August 7, 1992

Children Can Be Hazardous To Your Health

When little Willie came to nursery school with a cough and a running nose, teacher knew just what to do. She put on her mask and surgeons gloves, picked Willie up by his ears and dropped him into a large plastic bag. She then took the bag to the custodian who incinerated it as directed by the State Department of Education.

Student teachers are rarely informed of the major hazard of the teaching profession, which is that they will be exposed to almost every contagious disease known to man. The little snots are a hotbed of diseases. If it were possible to inoculate all school children against every virus disease known, most contagious diseases would soon disappear from the face of the earth. That is what was done with smallpox, measles and polio.

Some day the teacher's unions will wise up and demand that teachers get workman's compensation for contracting infectious diseases, since they constitute as real an occupational hazard as being cut by a power saw is a hazard for carpenters, being struck by falling trees and cut by a chain saw are to a logger and getting tennis elbow is to tennis players.

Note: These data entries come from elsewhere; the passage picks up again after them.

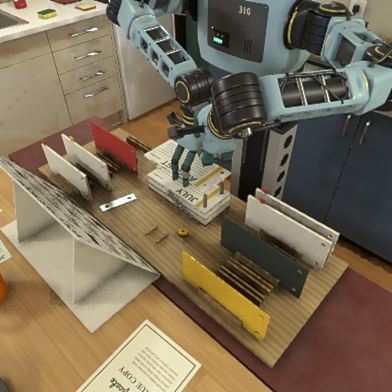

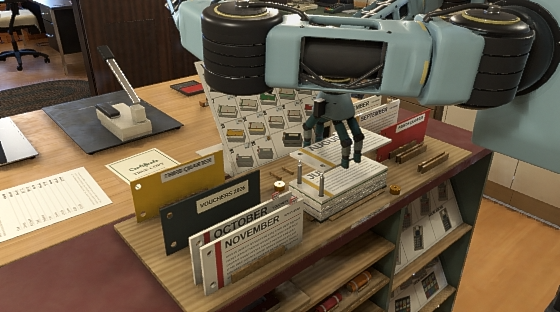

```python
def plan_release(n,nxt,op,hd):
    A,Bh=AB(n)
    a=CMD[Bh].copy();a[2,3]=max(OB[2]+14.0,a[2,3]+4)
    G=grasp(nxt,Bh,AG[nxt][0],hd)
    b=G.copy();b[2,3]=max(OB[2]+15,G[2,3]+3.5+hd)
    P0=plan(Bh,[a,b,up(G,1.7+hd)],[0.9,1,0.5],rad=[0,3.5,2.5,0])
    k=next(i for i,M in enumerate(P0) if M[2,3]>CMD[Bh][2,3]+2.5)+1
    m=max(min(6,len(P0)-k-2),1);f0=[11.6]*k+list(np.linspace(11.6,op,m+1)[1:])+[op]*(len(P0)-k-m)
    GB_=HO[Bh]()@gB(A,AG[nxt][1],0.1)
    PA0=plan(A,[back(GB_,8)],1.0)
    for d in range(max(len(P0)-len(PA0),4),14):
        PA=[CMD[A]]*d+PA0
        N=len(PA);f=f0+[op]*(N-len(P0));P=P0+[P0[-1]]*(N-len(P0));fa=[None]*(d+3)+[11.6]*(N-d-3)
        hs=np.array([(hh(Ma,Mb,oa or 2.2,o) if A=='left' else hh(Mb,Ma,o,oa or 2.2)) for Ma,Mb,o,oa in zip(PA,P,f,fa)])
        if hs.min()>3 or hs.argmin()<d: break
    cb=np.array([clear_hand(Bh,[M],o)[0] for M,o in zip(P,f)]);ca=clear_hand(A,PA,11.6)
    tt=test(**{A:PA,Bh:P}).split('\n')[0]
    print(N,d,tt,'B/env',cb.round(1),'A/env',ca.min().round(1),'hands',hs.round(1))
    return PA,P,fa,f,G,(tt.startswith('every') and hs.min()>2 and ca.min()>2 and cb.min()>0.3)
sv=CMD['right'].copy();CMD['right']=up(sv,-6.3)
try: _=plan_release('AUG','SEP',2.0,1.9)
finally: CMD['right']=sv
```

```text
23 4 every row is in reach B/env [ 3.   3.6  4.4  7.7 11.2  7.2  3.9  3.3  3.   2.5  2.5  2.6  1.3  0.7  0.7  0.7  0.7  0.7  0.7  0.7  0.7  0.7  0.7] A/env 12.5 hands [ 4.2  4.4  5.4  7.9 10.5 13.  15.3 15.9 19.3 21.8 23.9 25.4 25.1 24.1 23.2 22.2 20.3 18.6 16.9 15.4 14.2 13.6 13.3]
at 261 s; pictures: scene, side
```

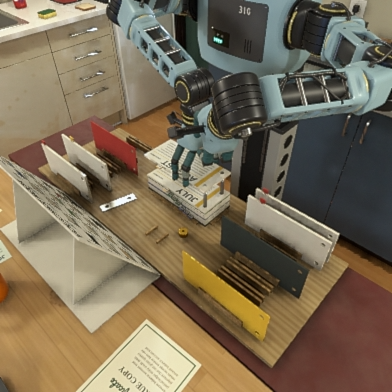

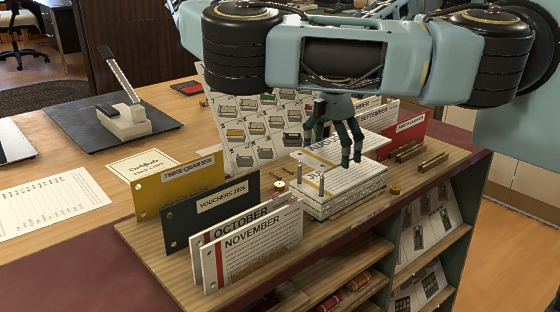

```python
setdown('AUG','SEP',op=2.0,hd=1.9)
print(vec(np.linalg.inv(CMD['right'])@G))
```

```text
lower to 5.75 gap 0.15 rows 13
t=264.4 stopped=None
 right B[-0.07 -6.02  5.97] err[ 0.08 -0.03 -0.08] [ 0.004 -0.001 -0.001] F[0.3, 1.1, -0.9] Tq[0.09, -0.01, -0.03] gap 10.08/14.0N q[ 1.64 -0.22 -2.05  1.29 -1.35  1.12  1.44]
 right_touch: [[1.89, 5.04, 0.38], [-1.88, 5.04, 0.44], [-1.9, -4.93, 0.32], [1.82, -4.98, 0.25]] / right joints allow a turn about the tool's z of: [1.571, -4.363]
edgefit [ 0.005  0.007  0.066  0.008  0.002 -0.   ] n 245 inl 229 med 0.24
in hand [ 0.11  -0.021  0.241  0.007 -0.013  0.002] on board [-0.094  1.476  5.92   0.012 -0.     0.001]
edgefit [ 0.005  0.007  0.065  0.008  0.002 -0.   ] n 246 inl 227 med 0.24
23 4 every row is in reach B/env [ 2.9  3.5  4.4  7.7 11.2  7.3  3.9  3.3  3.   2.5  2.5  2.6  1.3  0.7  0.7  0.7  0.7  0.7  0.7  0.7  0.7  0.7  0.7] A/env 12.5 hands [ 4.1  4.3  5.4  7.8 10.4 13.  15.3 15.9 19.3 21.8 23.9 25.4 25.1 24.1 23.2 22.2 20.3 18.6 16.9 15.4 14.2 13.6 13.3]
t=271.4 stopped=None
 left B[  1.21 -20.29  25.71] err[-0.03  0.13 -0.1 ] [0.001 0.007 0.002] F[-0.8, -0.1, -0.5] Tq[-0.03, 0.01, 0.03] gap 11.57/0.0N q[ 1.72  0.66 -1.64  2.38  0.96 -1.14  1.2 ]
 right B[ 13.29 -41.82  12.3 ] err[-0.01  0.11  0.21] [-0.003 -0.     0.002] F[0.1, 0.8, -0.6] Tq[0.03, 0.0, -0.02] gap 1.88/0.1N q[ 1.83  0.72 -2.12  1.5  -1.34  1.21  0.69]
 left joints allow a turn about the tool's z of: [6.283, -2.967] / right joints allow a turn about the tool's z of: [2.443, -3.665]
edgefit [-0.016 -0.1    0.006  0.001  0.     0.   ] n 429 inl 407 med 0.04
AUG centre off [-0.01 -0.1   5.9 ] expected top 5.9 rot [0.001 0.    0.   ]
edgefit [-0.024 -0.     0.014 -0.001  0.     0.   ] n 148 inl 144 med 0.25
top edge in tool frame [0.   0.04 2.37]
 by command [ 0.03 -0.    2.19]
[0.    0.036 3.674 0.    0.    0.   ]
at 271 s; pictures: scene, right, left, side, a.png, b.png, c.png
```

When a little child hands a teacher a cookie that she has prepared with her own little hands, it is reasonable to expect the teacher to eat it, no matter what it tastes like. It shouldn't matter to her that it is probably loaded with pinworm eggs and whatever virus the kid happens to have at the moment. There are hundreds of common cold viruses, and a wide variety of other viruses and, in the course of his life, the child will pick up many of them and transmit them to anyone he comes in contact with. These people include his fellow pupils, parents and teachers.

It is reasonable to expect a logger to protect his eyes and head from injury, but it is unreasonable to expect him to wear full armor. In the same way, we try to protect the kids and teachers against the more serious diseases such as measles and polio and to let the child's and teacher's body take care of the rest.

The important question is what are "reasonable" precautions in any occupation. A helmet is reasonable for horse and bicycle riders. Eye protection for all wood and metal workers is reasonable as is a hard hat for construction workers and bald home mechanics.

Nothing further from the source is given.